Он поднялся в улицу города, которая вытянулась вдоль Волги и была, как надолбами против танков, заставлена каменными тумбами. Один раз он резко обернулся на стук каблуков, ему показалось, что его догоняют. Сзади шли красноармейцы, быстро и гуськом, точно торопились в окопы, точно вон там, в конце квартала, уже показались немцы в касках и с автоматами на ладонях рук. Какой-то человек в военной фуражке задел плечом и выругался. Глядя вслед этому военному, он остановился, зашел под арку ворот, здесь, пряча огонек в ладонях, закурил. Вынеслась из двора ломовая лошадь, и возница гаркнул:

— Нашел, где рот раззявить!

Ругань заставила прижаться к стене, выкрикнул вслед:

— Задавишь — меньше кормить.

Он снова вышел на тротуар, влился в поток людей, в центре города ставший густым. Больше люди в шинелях, в военных бушлатах, фуражках, ушанках по-зимнему, боцающие сапогами. А то в фуфайках — люди с трудфронта.
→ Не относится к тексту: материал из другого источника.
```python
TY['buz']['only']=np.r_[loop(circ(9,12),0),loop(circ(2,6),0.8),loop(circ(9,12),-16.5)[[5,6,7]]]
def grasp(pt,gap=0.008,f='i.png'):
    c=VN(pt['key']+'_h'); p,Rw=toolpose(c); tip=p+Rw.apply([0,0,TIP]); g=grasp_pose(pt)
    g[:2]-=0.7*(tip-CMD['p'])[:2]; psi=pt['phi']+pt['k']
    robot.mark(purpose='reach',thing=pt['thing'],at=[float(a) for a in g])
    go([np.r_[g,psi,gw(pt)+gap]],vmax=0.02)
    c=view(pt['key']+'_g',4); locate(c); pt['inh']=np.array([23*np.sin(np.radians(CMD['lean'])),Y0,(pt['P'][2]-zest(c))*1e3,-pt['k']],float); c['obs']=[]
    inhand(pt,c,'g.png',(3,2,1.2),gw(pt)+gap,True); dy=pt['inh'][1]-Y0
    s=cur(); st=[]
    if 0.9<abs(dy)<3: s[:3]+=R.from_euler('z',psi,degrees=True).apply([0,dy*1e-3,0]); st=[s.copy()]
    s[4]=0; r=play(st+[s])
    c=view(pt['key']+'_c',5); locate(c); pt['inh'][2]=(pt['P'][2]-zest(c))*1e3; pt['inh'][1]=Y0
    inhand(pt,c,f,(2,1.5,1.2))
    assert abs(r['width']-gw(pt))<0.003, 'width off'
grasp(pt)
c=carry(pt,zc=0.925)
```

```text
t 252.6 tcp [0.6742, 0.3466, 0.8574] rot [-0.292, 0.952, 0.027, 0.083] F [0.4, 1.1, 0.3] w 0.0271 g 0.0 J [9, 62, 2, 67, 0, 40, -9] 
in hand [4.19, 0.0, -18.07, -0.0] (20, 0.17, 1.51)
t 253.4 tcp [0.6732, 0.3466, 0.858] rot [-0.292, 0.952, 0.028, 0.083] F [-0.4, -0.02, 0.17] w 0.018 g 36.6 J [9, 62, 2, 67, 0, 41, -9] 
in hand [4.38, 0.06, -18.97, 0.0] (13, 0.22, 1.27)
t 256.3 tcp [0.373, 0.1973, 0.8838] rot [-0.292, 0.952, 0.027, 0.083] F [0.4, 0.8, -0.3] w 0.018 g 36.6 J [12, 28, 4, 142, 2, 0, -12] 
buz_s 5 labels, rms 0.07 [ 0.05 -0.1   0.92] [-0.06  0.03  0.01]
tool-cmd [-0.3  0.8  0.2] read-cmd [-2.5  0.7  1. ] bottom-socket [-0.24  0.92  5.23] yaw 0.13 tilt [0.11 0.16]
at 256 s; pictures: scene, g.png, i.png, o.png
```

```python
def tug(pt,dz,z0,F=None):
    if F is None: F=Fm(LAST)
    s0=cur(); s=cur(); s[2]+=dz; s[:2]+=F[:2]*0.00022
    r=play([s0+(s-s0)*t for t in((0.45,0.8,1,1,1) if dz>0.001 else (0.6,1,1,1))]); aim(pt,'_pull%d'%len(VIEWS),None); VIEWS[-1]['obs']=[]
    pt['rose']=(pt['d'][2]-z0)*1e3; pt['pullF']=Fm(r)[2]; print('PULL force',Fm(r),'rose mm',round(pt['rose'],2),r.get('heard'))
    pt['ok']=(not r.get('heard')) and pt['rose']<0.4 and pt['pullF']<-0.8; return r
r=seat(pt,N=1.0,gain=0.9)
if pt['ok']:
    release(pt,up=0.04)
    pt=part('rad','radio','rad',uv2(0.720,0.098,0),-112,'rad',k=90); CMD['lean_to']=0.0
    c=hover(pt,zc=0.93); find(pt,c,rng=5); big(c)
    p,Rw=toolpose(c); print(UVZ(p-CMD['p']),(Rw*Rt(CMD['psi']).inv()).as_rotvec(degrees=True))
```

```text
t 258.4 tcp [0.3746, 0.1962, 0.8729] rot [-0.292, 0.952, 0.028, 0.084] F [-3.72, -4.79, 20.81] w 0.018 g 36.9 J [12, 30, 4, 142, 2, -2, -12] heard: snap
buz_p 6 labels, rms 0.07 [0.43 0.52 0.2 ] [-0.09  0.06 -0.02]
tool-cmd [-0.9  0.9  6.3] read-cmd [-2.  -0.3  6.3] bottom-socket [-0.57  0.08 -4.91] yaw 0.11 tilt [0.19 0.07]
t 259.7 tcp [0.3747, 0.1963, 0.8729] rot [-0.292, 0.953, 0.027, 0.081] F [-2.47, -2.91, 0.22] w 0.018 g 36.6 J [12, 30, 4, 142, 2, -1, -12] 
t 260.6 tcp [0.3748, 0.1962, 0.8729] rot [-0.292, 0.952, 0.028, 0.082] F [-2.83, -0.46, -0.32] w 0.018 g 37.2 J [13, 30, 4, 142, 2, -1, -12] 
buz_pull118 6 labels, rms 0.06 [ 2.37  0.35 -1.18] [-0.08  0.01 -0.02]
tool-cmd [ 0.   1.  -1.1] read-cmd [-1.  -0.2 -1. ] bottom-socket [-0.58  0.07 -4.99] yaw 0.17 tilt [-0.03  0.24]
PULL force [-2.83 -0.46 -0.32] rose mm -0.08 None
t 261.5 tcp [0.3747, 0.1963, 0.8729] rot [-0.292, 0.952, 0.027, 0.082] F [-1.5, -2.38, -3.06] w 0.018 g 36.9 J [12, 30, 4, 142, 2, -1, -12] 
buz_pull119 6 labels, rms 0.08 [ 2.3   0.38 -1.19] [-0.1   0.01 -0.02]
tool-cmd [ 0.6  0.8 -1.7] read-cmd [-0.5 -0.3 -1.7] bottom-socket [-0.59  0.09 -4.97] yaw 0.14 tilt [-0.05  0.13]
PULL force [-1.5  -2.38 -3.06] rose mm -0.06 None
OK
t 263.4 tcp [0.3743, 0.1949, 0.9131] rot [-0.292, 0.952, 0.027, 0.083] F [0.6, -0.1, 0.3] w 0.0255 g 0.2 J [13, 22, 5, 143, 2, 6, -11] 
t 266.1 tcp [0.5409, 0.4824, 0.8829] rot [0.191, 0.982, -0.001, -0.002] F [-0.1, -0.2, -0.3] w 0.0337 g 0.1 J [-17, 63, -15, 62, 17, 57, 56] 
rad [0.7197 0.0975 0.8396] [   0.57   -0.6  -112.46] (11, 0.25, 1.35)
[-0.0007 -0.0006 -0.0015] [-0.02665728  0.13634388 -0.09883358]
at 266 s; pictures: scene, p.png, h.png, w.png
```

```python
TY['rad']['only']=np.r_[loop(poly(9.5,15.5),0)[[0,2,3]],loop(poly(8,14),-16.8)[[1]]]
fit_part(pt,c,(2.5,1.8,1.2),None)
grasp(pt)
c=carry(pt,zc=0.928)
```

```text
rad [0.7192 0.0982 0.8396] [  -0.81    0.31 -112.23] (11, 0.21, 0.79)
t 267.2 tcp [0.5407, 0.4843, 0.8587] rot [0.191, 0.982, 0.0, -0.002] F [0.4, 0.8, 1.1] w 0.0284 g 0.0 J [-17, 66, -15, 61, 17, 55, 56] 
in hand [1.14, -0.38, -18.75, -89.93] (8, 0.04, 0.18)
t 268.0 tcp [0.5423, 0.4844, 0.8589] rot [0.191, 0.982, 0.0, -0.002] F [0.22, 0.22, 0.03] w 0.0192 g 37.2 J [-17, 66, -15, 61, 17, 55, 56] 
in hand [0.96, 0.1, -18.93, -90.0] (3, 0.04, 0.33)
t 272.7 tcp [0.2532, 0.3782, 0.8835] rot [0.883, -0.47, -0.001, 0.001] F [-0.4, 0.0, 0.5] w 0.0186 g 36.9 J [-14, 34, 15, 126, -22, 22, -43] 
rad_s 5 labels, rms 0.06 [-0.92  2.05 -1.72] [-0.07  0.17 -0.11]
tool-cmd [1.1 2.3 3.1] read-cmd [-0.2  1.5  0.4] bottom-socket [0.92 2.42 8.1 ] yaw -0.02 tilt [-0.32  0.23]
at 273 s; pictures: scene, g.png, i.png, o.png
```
Какую-то женщину вели под руки, она плакала. Может, с похорон? Или же сообщили ей о погибшем муже, брате, сыне ли? Шла и плакала. Народ молча смотрел на нее, и Буренков смотрел. Долго, даже когда они затерялись в толпе.

— Докатились, — проговорил со злобой и сам себя не понял.

Он сунул руки в карманы пальто, двинулся за группой пареньков в фуфайках: наверное, это были из тех, что рыли ров на берегу Волги. Он слушал их разговор и дивился — не о войне, не о земле, которую копали тоннами, а о каких-то девчонках.

— А мне Таська больше нравится, — услышал он голос одного.

— Да Таська твоя с моряком гуляет, — голос второго.

Буренков не стал слушать, что ответит влюбленный в Таську. Вошел в кинотеатр, взял билет на очередной военный киносборник. С весны не ходил в кино. В зале, холодном, пропахшем табачным дымом, сидели подростки, девицы, красноармейцы. Скучающе смотрел он, как красивая девушка с большими печальными глазами поет:

Ночь над Белградом тихая...

Где такой Белград, Буренков не знал. Потом появился на экране бравый солдат Швейк, распевающий о сосисках с капустой, потом по экрану промчались краснозвездные самолеты, а самолеты с черными крестами на боках, завывая, окутываясь дымом, падали вниз, вызывая восторг сидящих рядом с ним ребят. Они сосали леденцы и галдели, топали ногами, хлопали в ладони. А когда случался обрыв ленты — свистели.

— В кино хорошо, — пробурчал Буренков, — а посмотрели бы, ребятки, какая на самом-то деле война.

Он покинул зал в числе последних, торопиться ему было некуда, его не ждала семья, не ждали родные или даже приятели по «шалману». День был тягуч и долог, вечер ожидался еще мрачнее там, в этой комнатке в три шага, как карцер, среди трех старух. Одна из них, он был уверен, предупреждена уполномоченным. На предмет, о чем говорит, кто заходит к нему, что приносит. А может, разносит слухи о победах немцев.